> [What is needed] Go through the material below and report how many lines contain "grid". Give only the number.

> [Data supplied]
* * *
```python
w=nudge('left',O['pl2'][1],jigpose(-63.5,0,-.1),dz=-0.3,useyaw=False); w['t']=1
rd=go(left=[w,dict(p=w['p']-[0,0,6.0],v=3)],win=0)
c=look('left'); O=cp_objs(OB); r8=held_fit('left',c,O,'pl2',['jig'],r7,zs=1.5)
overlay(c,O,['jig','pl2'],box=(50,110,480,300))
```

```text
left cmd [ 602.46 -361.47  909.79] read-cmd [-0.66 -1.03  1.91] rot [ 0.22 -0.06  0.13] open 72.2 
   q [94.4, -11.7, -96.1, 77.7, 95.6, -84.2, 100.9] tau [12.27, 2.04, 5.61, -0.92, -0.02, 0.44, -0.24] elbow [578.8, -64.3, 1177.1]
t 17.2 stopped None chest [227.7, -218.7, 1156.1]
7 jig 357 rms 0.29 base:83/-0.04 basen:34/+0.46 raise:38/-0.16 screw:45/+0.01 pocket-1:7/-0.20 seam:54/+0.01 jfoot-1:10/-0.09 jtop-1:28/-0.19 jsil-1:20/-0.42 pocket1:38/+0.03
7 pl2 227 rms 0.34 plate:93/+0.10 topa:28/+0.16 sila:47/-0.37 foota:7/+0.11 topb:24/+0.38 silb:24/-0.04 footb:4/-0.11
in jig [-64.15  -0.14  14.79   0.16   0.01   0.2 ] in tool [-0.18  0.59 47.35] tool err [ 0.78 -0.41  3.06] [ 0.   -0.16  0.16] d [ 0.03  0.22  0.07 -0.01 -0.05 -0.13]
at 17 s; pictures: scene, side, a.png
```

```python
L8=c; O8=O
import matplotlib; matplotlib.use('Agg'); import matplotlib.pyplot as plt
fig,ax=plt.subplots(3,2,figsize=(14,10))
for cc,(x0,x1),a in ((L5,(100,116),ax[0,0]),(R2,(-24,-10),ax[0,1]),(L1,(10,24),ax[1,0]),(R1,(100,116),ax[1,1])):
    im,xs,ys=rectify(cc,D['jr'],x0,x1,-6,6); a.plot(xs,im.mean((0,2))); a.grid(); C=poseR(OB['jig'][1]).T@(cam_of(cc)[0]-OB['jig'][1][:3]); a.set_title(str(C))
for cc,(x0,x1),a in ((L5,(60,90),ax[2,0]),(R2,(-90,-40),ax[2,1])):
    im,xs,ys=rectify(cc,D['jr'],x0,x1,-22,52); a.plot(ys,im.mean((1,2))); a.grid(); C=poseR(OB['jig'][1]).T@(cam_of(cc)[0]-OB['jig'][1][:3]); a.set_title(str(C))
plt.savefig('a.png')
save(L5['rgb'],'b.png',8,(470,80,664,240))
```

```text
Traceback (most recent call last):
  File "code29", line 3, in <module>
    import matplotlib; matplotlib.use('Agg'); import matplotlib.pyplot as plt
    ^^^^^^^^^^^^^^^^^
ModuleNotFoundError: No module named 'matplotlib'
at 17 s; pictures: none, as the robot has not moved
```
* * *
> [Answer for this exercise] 2